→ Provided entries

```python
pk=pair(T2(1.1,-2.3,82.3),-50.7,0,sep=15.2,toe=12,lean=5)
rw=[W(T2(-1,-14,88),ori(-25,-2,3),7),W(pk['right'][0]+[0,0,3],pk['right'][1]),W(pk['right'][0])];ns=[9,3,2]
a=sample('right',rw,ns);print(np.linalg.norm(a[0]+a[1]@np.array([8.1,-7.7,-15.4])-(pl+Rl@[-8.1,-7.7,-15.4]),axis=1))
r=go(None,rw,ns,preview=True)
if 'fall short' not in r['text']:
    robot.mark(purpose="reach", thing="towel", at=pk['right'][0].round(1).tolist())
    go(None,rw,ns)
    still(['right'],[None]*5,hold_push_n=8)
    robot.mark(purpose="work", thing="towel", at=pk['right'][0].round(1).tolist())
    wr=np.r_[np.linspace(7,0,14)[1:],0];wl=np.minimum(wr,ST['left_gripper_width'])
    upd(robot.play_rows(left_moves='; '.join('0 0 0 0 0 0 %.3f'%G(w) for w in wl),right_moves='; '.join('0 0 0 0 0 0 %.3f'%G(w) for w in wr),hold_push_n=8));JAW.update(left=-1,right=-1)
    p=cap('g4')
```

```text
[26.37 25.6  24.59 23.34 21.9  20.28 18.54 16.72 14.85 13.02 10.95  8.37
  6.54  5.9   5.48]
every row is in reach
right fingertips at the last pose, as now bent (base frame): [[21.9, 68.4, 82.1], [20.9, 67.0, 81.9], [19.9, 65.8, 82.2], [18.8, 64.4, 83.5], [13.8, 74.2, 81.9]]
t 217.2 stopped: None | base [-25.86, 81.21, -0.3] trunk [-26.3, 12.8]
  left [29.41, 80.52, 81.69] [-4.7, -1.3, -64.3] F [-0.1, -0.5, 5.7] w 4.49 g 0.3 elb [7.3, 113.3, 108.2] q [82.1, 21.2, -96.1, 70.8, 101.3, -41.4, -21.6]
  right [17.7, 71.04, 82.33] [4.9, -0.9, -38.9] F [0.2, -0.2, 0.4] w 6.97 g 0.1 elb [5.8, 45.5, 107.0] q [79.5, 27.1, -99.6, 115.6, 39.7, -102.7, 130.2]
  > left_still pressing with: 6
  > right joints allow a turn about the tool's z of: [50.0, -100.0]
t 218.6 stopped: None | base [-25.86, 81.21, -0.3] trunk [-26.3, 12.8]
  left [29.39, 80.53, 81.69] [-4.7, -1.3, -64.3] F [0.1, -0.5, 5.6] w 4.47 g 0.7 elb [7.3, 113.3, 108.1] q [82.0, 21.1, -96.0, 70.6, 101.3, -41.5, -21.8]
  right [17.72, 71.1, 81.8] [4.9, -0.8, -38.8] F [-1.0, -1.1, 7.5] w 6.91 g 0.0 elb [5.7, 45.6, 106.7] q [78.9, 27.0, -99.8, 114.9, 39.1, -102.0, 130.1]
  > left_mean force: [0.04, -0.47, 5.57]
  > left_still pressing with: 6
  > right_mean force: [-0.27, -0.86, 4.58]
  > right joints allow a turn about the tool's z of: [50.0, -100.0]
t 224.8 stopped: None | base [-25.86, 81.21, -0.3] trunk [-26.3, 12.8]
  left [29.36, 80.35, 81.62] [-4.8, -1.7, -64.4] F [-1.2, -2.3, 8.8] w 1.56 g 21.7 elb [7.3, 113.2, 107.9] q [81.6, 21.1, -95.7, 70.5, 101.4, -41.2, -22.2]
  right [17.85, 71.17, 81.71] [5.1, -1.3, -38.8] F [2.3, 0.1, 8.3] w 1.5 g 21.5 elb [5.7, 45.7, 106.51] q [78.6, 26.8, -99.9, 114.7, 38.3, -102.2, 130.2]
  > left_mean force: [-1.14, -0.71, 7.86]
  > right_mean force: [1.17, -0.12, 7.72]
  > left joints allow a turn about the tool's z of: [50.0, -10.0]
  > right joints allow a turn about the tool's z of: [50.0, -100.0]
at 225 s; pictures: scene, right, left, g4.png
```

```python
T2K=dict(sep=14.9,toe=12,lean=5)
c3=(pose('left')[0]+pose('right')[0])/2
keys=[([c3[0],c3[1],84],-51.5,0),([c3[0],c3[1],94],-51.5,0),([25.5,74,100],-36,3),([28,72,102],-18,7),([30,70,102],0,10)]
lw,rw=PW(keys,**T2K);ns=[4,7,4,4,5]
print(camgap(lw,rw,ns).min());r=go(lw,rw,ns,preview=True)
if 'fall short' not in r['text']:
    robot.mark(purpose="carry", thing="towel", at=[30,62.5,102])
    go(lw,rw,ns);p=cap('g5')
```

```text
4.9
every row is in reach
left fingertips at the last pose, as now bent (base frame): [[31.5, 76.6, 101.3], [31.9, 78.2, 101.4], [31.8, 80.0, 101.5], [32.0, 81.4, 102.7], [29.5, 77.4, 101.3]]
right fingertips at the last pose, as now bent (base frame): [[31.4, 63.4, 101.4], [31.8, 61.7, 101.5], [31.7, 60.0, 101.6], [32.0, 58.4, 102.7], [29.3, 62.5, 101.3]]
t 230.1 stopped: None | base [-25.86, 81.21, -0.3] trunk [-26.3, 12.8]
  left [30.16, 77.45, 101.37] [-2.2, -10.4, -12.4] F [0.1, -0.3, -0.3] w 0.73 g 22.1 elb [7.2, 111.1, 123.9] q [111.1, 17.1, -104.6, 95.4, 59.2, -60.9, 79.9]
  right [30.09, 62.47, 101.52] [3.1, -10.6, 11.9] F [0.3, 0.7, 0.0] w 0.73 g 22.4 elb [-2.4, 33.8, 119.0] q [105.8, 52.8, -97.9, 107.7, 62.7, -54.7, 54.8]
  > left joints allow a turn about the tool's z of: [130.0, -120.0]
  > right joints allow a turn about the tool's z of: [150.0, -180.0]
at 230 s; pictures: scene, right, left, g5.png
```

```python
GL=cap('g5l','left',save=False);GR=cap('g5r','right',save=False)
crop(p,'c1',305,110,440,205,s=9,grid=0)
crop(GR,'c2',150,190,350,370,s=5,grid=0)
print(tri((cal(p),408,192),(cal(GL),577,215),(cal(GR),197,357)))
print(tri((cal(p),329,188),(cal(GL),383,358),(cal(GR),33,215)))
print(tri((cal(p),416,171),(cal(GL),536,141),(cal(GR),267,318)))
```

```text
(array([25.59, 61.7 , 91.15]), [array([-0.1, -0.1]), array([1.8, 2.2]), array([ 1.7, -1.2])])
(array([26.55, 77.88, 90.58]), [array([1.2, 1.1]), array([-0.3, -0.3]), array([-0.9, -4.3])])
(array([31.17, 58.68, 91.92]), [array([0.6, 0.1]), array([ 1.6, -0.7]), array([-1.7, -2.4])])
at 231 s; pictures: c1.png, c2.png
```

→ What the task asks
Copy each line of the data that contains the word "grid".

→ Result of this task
crop(p,'c1',305,110,440,205,s=9,grid=0)
crop(GR,'c2',150,190,350,370,s=5,grid=0)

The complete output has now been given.